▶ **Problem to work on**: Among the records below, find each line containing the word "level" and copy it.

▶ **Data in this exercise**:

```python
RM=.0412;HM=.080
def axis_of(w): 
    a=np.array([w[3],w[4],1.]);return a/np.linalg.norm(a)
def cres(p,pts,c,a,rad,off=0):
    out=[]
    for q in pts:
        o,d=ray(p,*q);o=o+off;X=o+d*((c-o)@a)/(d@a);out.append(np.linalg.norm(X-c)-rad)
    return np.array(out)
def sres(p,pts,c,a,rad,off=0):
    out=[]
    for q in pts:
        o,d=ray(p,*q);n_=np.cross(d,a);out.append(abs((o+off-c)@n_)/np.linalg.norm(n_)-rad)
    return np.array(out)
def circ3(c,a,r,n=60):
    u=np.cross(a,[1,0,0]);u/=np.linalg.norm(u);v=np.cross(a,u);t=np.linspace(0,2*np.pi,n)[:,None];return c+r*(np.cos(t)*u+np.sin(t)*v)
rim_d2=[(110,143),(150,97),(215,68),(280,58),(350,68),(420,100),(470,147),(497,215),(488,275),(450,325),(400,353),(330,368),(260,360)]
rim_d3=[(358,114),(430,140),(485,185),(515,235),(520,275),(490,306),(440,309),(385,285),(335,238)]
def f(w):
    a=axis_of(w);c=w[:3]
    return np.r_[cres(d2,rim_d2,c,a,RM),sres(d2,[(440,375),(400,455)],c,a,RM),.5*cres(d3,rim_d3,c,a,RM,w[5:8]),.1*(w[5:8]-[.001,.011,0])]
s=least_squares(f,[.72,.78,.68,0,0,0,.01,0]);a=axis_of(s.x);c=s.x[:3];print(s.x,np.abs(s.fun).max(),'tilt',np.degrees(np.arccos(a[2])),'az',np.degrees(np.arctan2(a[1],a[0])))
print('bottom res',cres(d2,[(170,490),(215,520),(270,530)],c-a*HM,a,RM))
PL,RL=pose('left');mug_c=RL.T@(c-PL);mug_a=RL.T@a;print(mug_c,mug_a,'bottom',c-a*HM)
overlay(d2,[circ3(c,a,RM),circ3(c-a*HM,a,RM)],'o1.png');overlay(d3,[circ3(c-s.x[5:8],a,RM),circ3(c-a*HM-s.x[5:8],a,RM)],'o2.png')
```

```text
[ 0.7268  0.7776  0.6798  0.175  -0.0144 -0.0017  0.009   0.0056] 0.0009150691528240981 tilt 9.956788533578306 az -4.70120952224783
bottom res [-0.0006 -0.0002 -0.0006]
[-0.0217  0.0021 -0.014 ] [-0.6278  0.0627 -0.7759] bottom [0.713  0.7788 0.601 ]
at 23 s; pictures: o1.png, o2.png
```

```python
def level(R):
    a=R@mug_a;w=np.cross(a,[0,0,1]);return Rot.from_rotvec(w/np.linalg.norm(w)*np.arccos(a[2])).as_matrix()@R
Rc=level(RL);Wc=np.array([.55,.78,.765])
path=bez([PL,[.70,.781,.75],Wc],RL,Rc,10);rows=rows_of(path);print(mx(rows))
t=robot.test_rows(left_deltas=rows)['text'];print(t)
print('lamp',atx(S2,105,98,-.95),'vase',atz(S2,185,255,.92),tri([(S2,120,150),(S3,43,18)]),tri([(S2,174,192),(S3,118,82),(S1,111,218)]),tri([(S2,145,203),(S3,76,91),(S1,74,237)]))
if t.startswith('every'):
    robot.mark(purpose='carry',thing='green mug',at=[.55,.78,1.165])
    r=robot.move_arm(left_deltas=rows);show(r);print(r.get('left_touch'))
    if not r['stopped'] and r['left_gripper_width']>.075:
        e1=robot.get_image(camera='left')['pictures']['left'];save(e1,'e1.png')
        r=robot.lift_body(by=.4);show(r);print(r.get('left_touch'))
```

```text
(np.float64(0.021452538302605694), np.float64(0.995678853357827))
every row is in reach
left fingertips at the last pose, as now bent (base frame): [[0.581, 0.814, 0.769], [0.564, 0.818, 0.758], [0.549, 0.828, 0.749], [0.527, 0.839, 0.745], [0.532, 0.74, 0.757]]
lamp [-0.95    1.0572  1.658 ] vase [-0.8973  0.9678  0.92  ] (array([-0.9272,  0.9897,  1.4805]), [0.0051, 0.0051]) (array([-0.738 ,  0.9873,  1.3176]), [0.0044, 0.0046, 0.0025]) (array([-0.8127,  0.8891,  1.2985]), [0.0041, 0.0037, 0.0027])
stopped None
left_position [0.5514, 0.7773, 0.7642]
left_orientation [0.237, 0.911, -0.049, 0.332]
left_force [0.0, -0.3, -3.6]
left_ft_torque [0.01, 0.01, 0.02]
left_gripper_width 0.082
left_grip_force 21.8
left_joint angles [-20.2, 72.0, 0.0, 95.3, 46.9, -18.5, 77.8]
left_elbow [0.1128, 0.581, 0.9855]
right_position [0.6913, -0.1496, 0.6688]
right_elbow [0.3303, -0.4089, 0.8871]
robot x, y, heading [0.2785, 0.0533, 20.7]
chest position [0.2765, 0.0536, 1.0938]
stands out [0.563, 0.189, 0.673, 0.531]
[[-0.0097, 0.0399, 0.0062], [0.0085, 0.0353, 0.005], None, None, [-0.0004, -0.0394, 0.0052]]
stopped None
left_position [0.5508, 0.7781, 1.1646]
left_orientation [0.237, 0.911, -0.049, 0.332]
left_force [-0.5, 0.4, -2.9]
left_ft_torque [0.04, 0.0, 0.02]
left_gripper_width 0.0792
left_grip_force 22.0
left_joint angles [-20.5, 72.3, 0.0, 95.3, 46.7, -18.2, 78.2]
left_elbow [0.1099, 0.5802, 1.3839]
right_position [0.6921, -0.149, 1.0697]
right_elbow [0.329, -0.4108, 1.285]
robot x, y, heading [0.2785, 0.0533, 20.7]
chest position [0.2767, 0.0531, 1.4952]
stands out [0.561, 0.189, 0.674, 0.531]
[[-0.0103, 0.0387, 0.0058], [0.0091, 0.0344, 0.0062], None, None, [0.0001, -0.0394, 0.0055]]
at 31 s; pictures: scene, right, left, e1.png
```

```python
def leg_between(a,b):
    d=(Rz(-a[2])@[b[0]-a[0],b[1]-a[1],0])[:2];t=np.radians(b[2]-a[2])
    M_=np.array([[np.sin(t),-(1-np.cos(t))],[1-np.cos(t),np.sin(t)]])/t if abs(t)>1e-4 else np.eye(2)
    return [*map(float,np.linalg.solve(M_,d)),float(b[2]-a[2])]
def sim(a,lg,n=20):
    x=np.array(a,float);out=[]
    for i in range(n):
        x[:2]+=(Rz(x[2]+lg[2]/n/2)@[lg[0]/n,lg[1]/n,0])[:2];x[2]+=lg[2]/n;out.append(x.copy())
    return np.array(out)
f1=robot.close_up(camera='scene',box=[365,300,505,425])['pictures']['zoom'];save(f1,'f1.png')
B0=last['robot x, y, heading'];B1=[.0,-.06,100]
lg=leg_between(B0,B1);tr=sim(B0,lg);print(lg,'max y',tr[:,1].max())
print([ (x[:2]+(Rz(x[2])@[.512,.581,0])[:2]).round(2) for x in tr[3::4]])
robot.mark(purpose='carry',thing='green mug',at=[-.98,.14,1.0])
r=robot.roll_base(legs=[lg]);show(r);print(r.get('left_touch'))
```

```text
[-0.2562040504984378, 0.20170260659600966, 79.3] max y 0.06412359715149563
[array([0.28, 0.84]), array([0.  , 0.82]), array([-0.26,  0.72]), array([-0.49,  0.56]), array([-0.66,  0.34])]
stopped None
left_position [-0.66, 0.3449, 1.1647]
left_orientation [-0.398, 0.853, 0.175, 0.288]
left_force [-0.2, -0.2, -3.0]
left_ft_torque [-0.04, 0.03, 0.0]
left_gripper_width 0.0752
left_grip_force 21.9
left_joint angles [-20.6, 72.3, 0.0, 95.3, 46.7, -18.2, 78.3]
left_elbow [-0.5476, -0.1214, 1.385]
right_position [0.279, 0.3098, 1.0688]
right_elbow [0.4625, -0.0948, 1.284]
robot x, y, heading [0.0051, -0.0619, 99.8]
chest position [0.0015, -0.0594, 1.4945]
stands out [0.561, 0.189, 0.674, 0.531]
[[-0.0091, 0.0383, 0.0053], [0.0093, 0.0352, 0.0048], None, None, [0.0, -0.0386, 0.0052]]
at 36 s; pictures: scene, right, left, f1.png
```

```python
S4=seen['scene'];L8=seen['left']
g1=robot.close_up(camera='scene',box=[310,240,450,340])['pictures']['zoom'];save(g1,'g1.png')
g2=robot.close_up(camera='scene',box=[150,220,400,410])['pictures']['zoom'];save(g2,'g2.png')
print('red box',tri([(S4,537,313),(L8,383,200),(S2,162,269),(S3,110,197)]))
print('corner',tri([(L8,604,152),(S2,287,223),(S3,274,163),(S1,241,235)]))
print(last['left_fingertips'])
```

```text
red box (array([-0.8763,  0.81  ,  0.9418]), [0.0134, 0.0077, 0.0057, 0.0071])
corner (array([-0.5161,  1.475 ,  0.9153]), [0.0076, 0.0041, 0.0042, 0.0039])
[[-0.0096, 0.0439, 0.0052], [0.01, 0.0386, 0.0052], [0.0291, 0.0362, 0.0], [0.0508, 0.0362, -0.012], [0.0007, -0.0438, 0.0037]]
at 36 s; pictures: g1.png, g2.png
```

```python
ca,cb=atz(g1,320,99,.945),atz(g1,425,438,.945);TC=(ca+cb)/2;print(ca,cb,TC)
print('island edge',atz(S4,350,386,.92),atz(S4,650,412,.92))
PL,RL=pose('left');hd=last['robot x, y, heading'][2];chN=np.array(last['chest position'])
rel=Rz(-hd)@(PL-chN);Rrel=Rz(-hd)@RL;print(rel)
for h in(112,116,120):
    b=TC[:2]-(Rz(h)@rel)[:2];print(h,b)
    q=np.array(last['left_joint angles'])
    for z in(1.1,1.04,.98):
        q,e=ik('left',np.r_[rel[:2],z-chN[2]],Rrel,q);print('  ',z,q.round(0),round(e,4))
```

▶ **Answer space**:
def level(R):
Rc=level(RL);Wc=np.array([.55,.78,.765])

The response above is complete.